Antes tenían gusto a madera o a oxidación como Las Encinas,
que es un clásico ejemplo de cómo era la enología
chilena antes, es un vino ajerezado a la fuerza.
¿Cuál
era el rol del vino antes del cambio?
El
vino antiguamente tenía un rol más bien social. La teoría
de José del Pozo, en su libro “Historia del Vino Chileno”,
tiene que ver con el hecho de que el vino funcionaba como una carta
de presentación de los dueños de tierras, o sea, el vino
te vestía. Esa es una de las funciones del vino.
¿Y eso ha cambiado ahora o sigue siendo lo mismo?
Ahora
se podría que es plurifuncional. Hay gente que tiene viñas
aunque no gana mucha plata, pero este asunto le apasiona. Hay familias
que históricamente se han dedicado a este negocio y que vuelven
a este negocio. Hay inversiones extranjeras muy importantes porque acá
les sale más barato hacer el vino que hacerlo en sus tierras.

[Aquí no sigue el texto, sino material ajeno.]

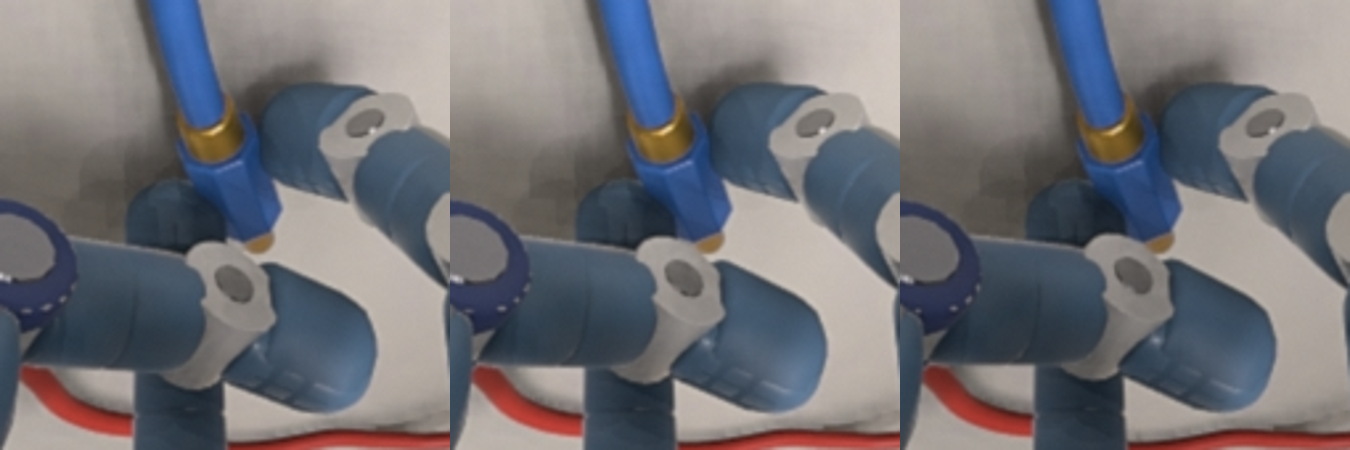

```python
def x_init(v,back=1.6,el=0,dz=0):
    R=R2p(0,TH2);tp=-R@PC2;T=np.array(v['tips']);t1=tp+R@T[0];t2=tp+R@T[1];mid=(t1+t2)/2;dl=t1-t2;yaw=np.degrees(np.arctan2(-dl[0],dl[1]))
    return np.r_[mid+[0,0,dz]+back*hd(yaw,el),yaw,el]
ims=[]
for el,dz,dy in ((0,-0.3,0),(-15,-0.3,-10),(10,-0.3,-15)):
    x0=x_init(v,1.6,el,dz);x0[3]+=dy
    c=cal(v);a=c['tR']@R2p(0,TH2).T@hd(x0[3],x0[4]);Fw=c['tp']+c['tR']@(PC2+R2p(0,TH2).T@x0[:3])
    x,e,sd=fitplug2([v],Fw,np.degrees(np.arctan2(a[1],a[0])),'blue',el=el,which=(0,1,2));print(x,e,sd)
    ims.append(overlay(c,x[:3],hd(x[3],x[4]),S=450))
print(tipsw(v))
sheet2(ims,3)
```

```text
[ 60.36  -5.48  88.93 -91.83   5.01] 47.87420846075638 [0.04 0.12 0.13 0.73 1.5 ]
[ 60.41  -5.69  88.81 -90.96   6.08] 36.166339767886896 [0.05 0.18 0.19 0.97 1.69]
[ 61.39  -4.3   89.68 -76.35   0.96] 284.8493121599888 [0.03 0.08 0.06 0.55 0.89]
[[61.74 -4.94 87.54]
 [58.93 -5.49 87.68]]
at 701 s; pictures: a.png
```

No hay un solo objetivo globalizador respecto al por qué del
vino.
Esto
es lo mismo que cuando la gente habla del cine chileno. No existe el
cine chileno. Existen películas y existen directores. También
existen individualidades dentro del cine que se hace en Chile. Cuando
se dice 2 gran éxito para el cine chileno” eso no significa
que si le va bien a “Sexo con amor” le va a ir bien a “El
nominado”. No existe el concepto de cine chileno.
En
el vino pasa lo mismo. Existen grandes asociaciones, esfuerzos mancomunados,
pero en definitiva lo que va abarcando la historia son las individualizades;
son determinados terruars, determinados esfuerzos de ciertas viñas,
las apuestas que hacen algunos enólogos. Solo con la distancia
podemos ver que es lo que sobrevive a esto, que es lo que arma la historia,
pero estamos demasiado cerca. En este minuto lo que más se ve
son los casos particulares.
¿Catalogarías
a los chilenos como conocedores del vino?
Eso
no te lo puedo responder. El mundo del vino es muy complejo y sólo
evoluciona para crecer. Es muy difícil estar al día. La
gente que efectivamente sabe puede explicarlo con sencillez. Es muy
fácil refugiarse en el lenguaje del vino sin saber. Usualmente
la gente que más sabe es la que explica de manera más
sencilla. Efectivamente sí hay más interés, sino
no habrían más revistas, sino no habrían dos guías
de vinos, tampoco habrían cursos de cata y los someliers no tendrían
la importancia que tienen. Si la gente sabe más o no, no tengo
idea.
¿Crees
que el vino es clave a la hora de disfrutar un buen plato?
No
hay nada obligado. El vino es una parte, una parte que personalmente
considero importante. Pero es parte de una cosa mucho más grande,
es parte de la situación, que tiene que ver con la oportunidad,
con la compañía, con la comida. Muchas veces un gran vino
tú se lo puedes ofrecer a una personal y en definitiva lo que
vale es el gesto de descorchar una botella que ha sido guardada durante
15 años, más que el vino que estas tomando. Lo otro es
intentar imponer una dictadura del vino y el vino no permite no eso.
Todo lo que suena a dogma me parece ignorancia.
¿Qué
lugar recomendarías para ir a tomar un vino junto a un buen plato?El
“divertimento” tiene buena comida chilena y es un buen lugar.